A degree of familiarity with at least the most important techiques is
assumed. The description and further analysis is out of scope.
3. Classification of Sites and Motivations
The different types of organizations are separated, and their
possible motivations explored separately. In this way, it's possible
to try to break the big "site" and "multihoming" concepts into
smaller pieces.
First, a rough classification is presented, and then each of the four
types are described at more length.
Analysis on which methods could suit each type best are described in
the next section.
3.1. Classification
A table of multihoming motivations and types of sites is created; it
is shown in the table below.
.--------------.------------.--------------.

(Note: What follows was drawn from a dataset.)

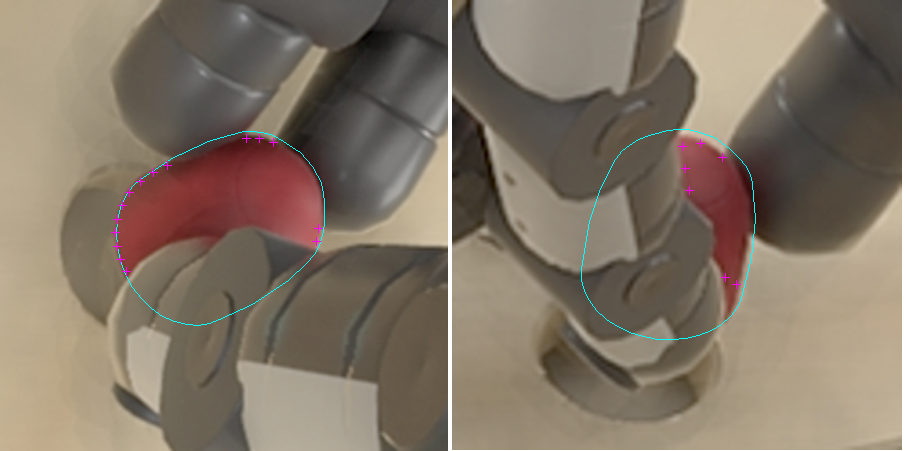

| Independence | Redundancy | Load sharing |
.--------------+--------------+------------+--------------+
|Minimal | no | no | no |
|Small | maybe | maybe | no |
|Large | maybe/yes | yes | maybe |
|International | yes | yes | yes |
'--------------'--------------'------------'--------------'
Note that the motivations "Performance" and "Policy" [V4MULTI] are
not included above: in practice, they do not seem to be prime
motivators, and it is difficult to gauge how desirable features they
are.
The term "IP-users" is used in the classifications below. This is
used to loosely refer to those people who have an operational need
for Internet access to get their work done.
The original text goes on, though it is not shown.